Sinemanın beğenilen müelliflerinden Stephen King’in bir uyarlaması daha perdede… Muharririn 1973 tarihli kısa kıssasından uyarlanan sinemanın direktörü, sıkı bir kaygı sineması hayranı olan Rob Savage. “The Boogeyman” aslında Disney’in dijital platformu Hulu’da yayınlamak üzere planladığı bir sinema iken test gösterimlerinde seyircinin olumlu reaksiyonunun, daha doğrusu çığlık çığlığa kalmasının sonucunda perdede seyirciyle buluşuyor.

Annelerini trafik kazasında kaybeden iki kız kardeşin başlarına musallat olan öcüyle gayretini anlatıyor sinema.
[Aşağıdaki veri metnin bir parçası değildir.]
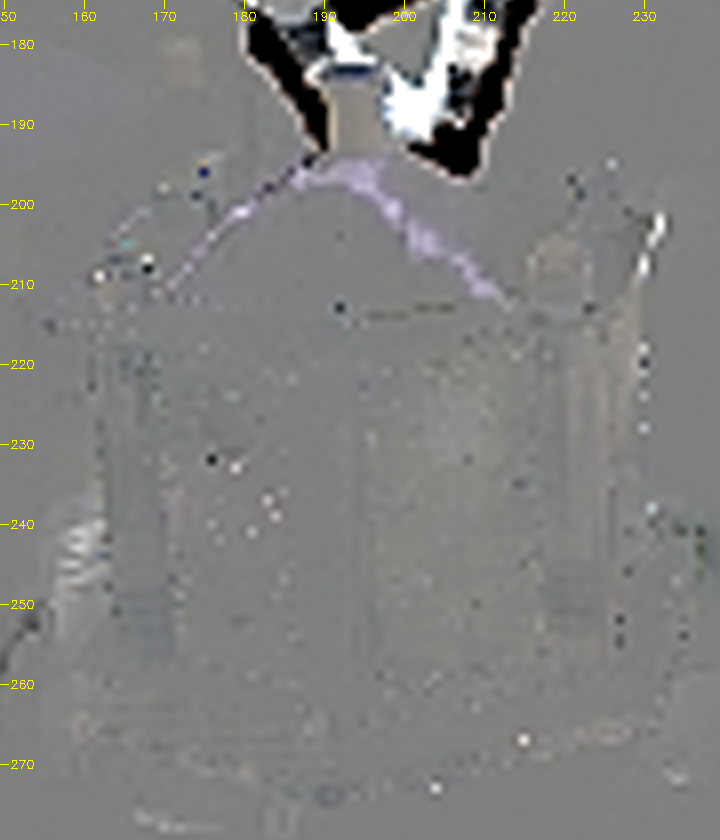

Babaları bir terapist lakin ne kendine yararı var ne de kızlarına. Bu açıdan sinema, me too hareketinin temsiline de dönüşüyor kendi tipinde. Genel olarak öyküde büyük bir sav, abartı vs. yok. Hatta her istikametiyle klasik bir doğaüstü dehşet sineması. Fakat dehşet kaynaklarını yerli yerinde kullanarak, çeşidin sevenlerine koltuklarında zıplayacakları bir atmosfer sunmayı başarıyor.